We are all in the business of making memories for life. Whether we like, realize or are intentional about it, we are making memories.We are imprinting pictures in our minds and the minds of the people we are constantly interacting with.
We spend so much time interacting because we are social beings. As a matter of fact, if we are alive, we are interacting! However, if we are intentional enough, we can make our interactions a memory that evokes fondness, love, a smile or a warm feeling. All it takes is to think of the other person and serve.
3 Do nothing from selfish ambition or conceit, but in humility count others more significant than yourselves. 4 Let each of you look not only to his own interests, but also to the interests of others.
Keeping this in mind and to let go off petite differences, love freely, to laugh heartily, to give freely, to to enjoy the moment, to let go of offences, to look at the moment and not how perfect the moment should be.To value the people in front of us more than the perfect image that we are trying to achieve.
Often times, we are so obsessed with the perfect that we forget to enjoy the messy present and the process. It is not the perfect cake, the perfect card perfect, the perfect cookie that will make a good memory but the process of how we make them and the person we are making it with.
Imagine making a cake with your child. Its a messy deal. Its more work for parent to work with a child than to work alone. The spills, the messy kitchen counter, the unplanned accidents are all a part of it. We often encounter this because the child is small, immature and requires to be trained. Training is hard work and it takes time and effort. However, if the parent is constantly going to be bothered by the mess then there is not going to be any learning or joy; only irritation and dejection. As a result we have created a sour memory when the original intention was to create a fun and rich experience.
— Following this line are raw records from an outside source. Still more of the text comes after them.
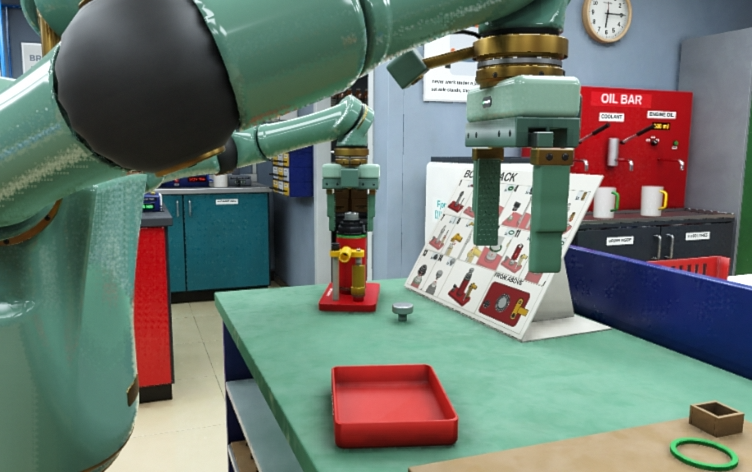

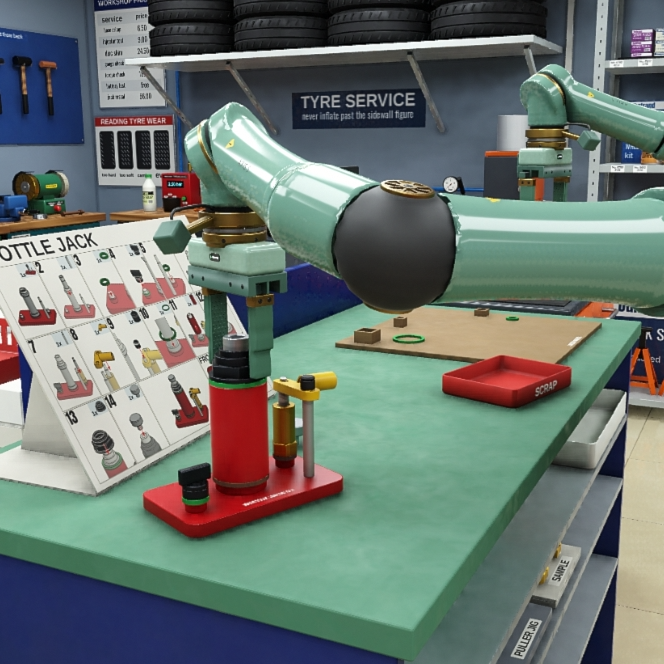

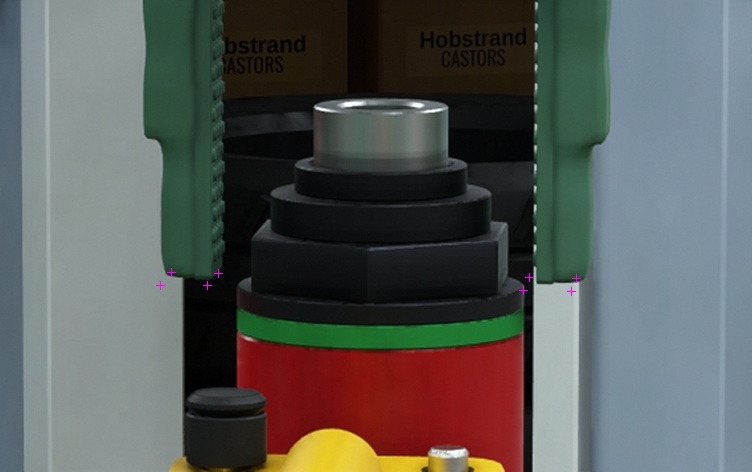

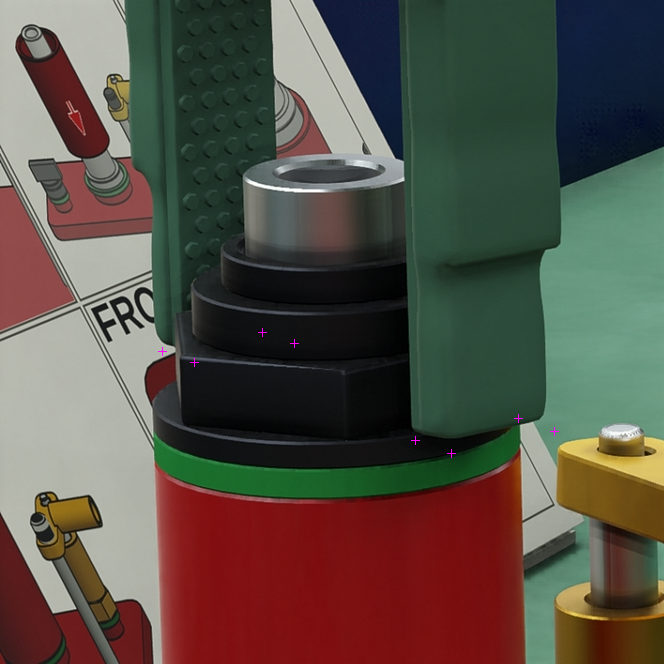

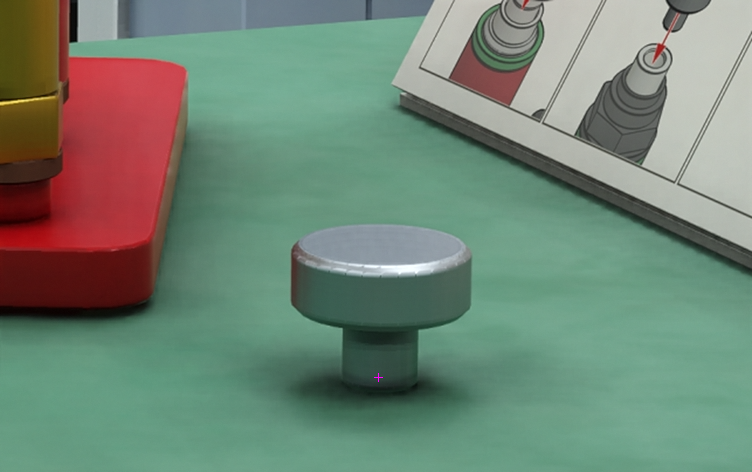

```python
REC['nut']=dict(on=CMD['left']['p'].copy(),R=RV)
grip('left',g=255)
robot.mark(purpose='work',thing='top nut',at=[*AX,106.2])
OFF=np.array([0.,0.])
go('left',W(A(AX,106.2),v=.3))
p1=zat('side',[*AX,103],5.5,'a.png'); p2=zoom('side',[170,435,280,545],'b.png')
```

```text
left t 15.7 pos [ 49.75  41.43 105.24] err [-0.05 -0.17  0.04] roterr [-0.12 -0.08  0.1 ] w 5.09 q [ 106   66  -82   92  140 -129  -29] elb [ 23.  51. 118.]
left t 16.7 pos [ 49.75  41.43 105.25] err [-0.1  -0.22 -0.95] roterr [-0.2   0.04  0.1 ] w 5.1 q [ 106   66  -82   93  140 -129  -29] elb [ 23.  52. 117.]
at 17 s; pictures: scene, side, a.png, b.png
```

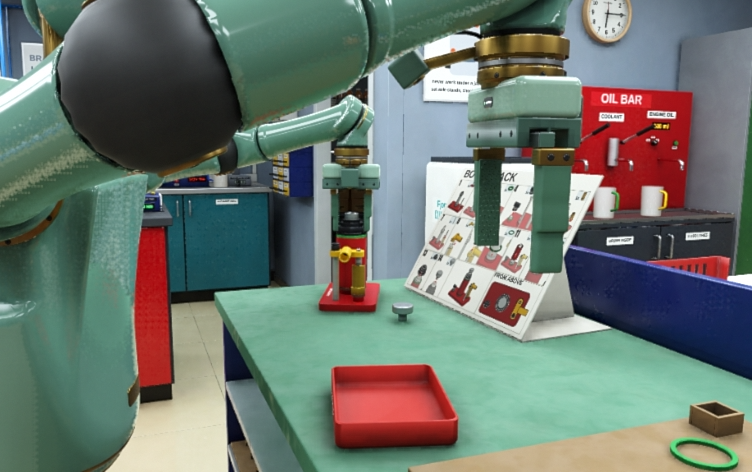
The strive for perfection overshadows the joy of being with the person right in front of us.
The person in front of us matter more than our image of that perfect time that we have planned.
It is high time we let go of these perfect memories that we are trying to create and try and enjoy the person, who is right in front of us. Let us laugh more, complain less; Hug more, criticize less; Forgive more and compare less. May we make a difference one memory at a time!
Though it is easier said than done, let us try hard and make a difference!